Friday, September 18, 2009

One of Those Weeks

I have had one of those weeks. We all have them. It is one of those times that you question everything you are doing and wonder if it is really the right thing. After being close to tears on Wednesday, my husband, ever so politely, reminded me to take the advice I give people all the time. In one of the homeschooling talks I give, I tell mothers that their days are only going to be as good as they make them. When we are lazy as their teachers, more then likely our days are going to be pretty nasty. I know this and I think that is why I get so frustrated. I just get upset with myself and then take it out on them. I started the week sick and then just could not get my groove on. The fact that my two oldest are on complete opposite ends of the spectrum on what works for them does not help.
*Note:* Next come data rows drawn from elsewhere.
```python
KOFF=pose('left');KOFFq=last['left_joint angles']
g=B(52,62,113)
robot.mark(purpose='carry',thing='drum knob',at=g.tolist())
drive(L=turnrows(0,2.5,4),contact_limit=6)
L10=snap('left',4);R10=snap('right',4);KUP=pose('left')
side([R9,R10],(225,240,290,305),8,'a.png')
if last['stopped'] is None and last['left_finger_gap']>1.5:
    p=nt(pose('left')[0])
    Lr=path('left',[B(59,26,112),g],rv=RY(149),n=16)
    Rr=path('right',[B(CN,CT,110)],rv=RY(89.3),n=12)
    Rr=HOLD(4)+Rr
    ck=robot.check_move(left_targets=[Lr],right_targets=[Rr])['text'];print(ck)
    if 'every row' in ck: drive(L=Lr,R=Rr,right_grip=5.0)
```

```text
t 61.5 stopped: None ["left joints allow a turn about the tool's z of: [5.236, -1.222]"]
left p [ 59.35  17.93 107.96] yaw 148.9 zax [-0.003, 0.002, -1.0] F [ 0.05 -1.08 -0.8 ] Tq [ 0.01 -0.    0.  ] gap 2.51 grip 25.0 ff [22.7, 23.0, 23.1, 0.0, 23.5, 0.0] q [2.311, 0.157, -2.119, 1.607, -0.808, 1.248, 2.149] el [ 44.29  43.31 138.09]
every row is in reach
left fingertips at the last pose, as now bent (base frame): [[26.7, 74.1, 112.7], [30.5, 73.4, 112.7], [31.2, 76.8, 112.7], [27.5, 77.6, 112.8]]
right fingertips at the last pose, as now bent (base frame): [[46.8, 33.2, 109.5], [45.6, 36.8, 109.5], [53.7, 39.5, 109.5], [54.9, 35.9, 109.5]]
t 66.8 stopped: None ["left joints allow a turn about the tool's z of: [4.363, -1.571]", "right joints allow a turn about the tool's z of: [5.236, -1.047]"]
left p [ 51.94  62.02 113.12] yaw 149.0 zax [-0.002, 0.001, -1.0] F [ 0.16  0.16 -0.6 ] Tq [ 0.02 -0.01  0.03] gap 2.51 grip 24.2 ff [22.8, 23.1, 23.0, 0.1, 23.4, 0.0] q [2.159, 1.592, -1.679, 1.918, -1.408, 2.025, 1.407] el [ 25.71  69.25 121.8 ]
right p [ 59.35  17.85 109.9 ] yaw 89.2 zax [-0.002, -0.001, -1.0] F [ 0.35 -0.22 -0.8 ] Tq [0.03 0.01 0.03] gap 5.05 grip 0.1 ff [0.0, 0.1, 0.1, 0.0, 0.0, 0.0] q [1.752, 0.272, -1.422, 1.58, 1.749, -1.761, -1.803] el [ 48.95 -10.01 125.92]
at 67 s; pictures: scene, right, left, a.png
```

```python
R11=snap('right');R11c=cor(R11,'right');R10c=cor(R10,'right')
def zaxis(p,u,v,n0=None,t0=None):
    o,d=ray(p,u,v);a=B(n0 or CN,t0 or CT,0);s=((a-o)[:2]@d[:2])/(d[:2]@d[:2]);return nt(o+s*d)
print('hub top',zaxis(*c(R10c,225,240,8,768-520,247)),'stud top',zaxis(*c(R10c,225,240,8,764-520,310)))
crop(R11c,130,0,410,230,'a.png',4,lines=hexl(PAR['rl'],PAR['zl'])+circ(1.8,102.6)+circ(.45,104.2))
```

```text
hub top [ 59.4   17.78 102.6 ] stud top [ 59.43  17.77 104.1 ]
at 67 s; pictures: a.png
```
I can put one on auto-pilot and get through days like this. The other, not so much. Things quickly deteriorate with this child when I cannot devote major time to watching this child's back and making sure things are getting done. So, how did the week end? It ended with me revamping and starting over. I have to remind myself everyday that tomorrow is a new day and I have chance to reclaim our homeschool. But, man, am I glad it is FRIDAY!!

Thursday, September 17, 2009

Mashed Potatoes Anyone?

Did you know the bathroom sink makes a great mixing bowl? Walked into the bathroom to find an entire box of instant mashed potatoes dumped out and mixed with water. They were actually just the right consistency. He said he was making dinner. I'll let you guess which he that would be.

Monday, September 7, 2009

And We're Off

It all comes down tomorrow. We started school last week. But, I like the slow start. We have our big annual breakfast out and then we do 2 or 3 subjects and try to get on a better schedule. Tomorrow we will do it ALL. It's funny. A month ago I so did not want to even think about school. But, now I am ready for some structure. A former pastor's wife of ours used to say the reason the end of pregnancy was so hard, was so we would not be afraid of labor. Tonight I am thinking the reason the kids go crazy with very little structure is so I will not be afraid of the daily schedule with something scheduled into every minute of the day. Ladies, I am not afraid and I even am looking forward to tomorrow! How are your school days going?